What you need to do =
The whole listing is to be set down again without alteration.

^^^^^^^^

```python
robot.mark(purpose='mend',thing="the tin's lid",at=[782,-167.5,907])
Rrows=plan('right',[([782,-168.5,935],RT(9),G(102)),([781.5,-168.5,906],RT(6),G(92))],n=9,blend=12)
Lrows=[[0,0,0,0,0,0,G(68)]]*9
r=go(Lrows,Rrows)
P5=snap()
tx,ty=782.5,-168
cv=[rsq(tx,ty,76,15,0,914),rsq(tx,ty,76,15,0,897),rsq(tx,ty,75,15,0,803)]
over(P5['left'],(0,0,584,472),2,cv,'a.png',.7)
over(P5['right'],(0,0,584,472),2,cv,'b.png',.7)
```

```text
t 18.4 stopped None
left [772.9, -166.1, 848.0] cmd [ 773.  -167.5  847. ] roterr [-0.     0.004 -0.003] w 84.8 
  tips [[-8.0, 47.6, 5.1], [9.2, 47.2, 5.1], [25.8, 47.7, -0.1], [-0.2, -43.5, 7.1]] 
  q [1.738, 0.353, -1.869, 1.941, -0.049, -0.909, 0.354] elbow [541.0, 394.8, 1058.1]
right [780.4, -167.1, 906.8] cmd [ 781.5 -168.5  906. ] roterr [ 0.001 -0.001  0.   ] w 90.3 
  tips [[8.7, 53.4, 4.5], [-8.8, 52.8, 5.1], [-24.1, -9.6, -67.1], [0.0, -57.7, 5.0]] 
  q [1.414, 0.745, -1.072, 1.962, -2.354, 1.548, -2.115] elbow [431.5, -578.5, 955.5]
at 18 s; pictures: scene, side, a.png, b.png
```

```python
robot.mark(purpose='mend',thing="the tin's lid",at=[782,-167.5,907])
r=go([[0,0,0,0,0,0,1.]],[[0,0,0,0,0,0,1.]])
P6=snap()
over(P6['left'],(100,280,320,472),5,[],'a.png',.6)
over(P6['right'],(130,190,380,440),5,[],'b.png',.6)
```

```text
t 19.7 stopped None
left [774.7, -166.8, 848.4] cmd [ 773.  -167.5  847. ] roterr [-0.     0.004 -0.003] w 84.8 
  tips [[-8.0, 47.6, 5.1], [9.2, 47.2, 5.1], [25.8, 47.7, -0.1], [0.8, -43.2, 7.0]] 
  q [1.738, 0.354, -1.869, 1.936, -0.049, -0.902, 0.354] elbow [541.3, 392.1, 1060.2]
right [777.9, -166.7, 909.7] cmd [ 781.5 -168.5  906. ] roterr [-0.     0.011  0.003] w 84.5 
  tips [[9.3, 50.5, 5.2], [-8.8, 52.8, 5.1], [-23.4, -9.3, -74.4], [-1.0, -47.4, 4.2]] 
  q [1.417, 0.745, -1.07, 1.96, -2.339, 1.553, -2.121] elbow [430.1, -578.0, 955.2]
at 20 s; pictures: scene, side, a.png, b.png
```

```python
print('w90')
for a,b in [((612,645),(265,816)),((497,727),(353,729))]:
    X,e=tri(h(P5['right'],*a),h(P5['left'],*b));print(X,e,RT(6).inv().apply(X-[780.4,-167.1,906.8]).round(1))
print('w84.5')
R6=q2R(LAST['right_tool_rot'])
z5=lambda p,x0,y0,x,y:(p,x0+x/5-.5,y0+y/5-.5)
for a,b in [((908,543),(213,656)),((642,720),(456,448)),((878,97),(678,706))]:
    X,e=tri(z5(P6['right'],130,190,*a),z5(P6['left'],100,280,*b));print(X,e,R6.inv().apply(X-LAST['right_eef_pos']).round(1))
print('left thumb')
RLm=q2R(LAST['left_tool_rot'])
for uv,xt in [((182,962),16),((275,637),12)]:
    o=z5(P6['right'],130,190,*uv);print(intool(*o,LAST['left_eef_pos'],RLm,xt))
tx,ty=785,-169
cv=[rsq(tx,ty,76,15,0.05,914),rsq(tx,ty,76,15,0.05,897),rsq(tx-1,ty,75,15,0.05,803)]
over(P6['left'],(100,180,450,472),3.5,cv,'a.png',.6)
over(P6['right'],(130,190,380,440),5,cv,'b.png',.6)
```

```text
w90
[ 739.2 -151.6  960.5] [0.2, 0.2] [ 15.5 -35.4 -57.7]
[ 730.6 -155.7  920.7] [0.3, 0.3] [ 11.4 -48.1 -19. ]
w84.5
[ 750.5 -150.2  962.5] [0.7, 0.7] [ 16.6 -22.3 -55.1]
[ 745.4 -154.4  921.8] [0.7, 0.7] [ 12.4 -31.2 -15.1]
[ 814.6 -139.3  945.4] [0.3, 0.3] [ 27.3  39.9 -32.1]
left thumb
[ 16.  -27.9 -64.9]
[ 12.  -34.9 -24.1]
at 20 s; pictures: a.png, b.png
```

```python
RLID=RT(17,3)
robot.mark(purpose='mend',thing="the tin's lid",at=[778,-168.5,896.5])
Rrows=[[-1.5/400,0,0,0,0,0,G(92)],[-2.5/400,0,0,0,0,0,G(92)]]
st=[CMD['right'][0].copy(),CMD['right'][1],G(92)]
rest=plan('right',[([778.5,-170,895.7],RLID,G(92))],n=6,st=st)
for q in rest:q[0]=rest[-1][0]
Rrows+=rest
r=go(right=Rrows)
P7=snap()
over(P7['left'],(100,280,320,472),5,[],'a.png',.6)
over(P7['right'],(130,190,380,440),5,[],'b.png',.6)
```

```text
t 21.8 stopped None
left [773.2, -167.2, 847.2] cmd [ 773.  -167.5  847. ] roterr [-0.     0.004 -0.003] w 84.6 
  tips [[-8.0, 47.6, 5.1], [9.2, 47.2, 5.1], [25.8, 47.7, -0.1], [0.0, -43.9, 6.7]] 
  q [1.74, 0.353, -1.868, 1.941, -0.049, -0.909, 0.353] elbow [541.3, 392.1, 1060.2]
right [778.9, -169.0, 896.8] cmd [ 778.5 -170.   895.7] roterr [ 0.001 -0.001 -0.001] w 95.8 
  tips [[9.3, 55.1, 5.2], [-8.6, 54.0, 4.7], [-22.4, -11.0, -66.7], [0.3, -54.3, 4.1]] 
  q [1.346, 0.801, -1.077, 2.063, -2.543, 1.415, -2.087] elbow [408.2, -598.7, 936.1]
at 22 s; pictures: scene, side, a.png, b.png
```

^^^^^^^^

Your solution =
```python
robot.mark(purpose='mend',thing="the tin's lid",at=[782,-167.5,907])
Rrows=plan('right',[([782,-168.5,935],RT(9),G(102)),([781.5,-168.5,906],RT(6),G(92))],n=9,blend=12)
Lrows=[[0,0,0,0,0,0,G(68)]]*9
r=go(Lrows,Rrows)
P5=snap()
tx,ty=782.5,-168
cv=[rsq(tx,ty,76,15,0,914),rsq(tx,ty,76,15,0,897),rsq(tx,ty,75,15,0,803)]
over(P5['left'],(0,0,584,472),2,cv,'a.png',.7)
over(P5['right'],(0,0,584,472),2,cv,'b.png',.7)
```

```text
t 18.4 stopped None
left [772.9, -166.1, 848.0] cmd [ 773.  -167.5  847. ] roterr [-0.     0.004 -0.003] w 84.8 
  tips [[-8.0, 47.6, 5.1], [9.2, 47.2, 5.1], [25.8, 47.7, -0.1], [-0.2, -43.5, 7.1]] 
  q [1.738, 0.353, -1.869, 1.941, -0.049, -0.909, 0.354] elbow [541.0, 394.8, 1058.1]
right [780.4, -167.1, 906.8] cmd [ 781.5 -168.5  906. ] roterr [ 0.001 -0.001  0.   ] w 90.3 
  tips [[8.7, 53.4, 4.5], [-8.8, 52.8, 5.1], [-24.1, -9.6, -67.1], [0.0, -57.7, 5.0]] 
  q [1.414, 0.745, -1.072, 1.962, -2.354, 1.548, -2.115] elbow [431.5, -578.5, 955.5]
at 18 s; pictures: scene, side, a.png, b.png
```

```python
robot.mark(purpose='mend',thing="the tin's lid",at=[782,-167.5,907])
r=go([[0,0,0,0,0,0,1.]],[[0,0,0,0,0,0,1.]])
P6=snap()
over(P6['left'],(100,280,320,472),5,[],'a.png',.6)
over(P6['right'],(130,190,380,440),5,[],'b.png',.6)
```

```text
t 19.7 stopped None
left [774.7, -166.8, 848.4] cmd [ 773.  -167.5  847. ] roterr [-0.     0.004 -0.003] w 84.8 
  tips [[-8.0, 47.6, 5.1], [9.2, 47.2, 5.1], [25.8, 47.7, -0.1], [0.8, -43.2, 7.0]] 
  q [1.738, 0.354, -1.869, 1.936, -0.049, -0.902, 0.354] elbow [541.3, 392.1, 1060.2]
right [777.9, -166.7, 909.7] cmd [ 781.5 -168.5  906. ] roterr [-0.     0.011  0.003] w 84.5 
  tips [[9.3, 50.5, 5.2], [-8.8, 52.8, 5.1], [-23.4, -9.3, -74.4], [-1.0, -47.4, 4.2]] 
  q [1.417, 0.745, -1.07, 1.96, -2.339, 1.553, -2.121] elbow [430.1, -578.0, 955.2]
at 20 s; pictures: scene, side, a.png, b.png
```

```python
print('w90')
for a,b in [((612,645),(265,816)),((497,727),(353,729))]:
    X,e=tri(h(P5['right'],*a),h(P5['left'],*b));print(X,e,RT(6).inv().apply(X-[780.4,-167.1,906.8]).round(1))
print('w84.5')
R6=q2R(LAST['right_tool_rot'])
z5=lambda p,x0,y0,x,y:(p,x0+x/5-.5,y0+y/5-.5)
for a,b in [((908,543),(213,656)),((642,720),(456,448)),((878,97),(678,706))]:
    X,e=tri(z5(P6['right'],130,190,*a),z5(P6['left'],100,280,*b));print(X,e,R6.inv().apply(X-LAST['right_eef_pos']).round(1))
print('left thumb')
RLm=q2R(LAST['left_tool_rot'])
for uv,xt in [((182,962),16),((275,637),12)]:
    o=z5(P6['right'],130,190,*uv);print(intool(*o,LAST['left_eef_pos'],RLm,xt))
tx,ty=785,-169
cv=[rsq(tx,ty,76,15,0.05,914),rsq(tx,ty,76,15,0.05,897),rsq(tx-1,ty,75,15,0.05,803)]
over(P6['left'],(100,180,450,472),3.5,cv,'a.png',.6)
over(P6['right'],(130,190,380,440),5,cv,'b.png',.6)
```

```text
w90
[ 739.2 -151.6  960.5] [0.2, 0.2] [ 15.5 -35.4 -57.7]
[ 730.6 -155.7  920.7] [0.3, 0.3] [ 11.4 -48.1 -19. ]
w84.5
[ 750.5 -150.2  962.5] [0.7, 0.7] [ 16.6 -22.3 -55.1]
[ 745.4 -154.4  921.8] [0.7, 0.7] [ 12.4 -31.2 -15.1]
[ 814.6 -139.3  945.4] [0.3, 0.3] [ 27.3  39.9 -32.1]
left thumb
[ 16.  -27.9 -64.9]
[ 12.  -34.9 -24.1]
at 20 s; pictures: a.png, b.png
```

```python
RLID=RT(17,3)
robot.mark(purpose='mend',thing="the tin's lid",at=[778,-168.5,896.5])
Rrows=[[-1.5/400,0,0,0,0,0,G(92)],[-2.5/400,0,0,0,0,0,G(92)]]
st=[CMD['right'][0].copy(),CMD['right'][1],G(92)]
rest=plan('right',[([778.5,-170,895.7],RLID,G(92))],n=6,st=st)
for q in rest:q[0]=rest[-1][0]
Rrows+=rest
r=go(right=Rrows)
P7=snap()
over(P7['left'],(100,280,320,472),5,[],'a.png',.6)
over(P7['right'],(130,190,380,440),5,[],'b.png',.6)
```

```text
t 21.8 stopped None
left [773.2, -167.2, 847.2] cmd [ 773.  -167.5  847. ] roterr [-0.     0.004 -0.003] w 84.6 
  tips [[-8.0, 47.6, 5.1], [9.2, 47.2, 5.1], [25.8, 47.7, -0.1], [0.0, -43.9, 6.7]] 
  q [1.74, 0.353, -1.868, 1.941, -0.049, -0.909, 0.353] elbow [541.3, 392.1, 1060.2]
right [778.9, -169.0, 896.8] cmd [ 778.5 -170.   895.7] roterr [ 0.001 -0.001 -0.001] w 95.8 
  tips [[9.3, 55.1, 5.2], [-8.6, 54.0, 4.7], [-22.4, -11.0, -66.7], [0.3, -54.3, 4.1]] 
  q [1.346, 0.801, -1.077, 2.063, -2.543, 1.415, -2.087] elbow [408.2, -598.7, 936.1]
at 22 s; pictures: scene, side, a.png, b.png
```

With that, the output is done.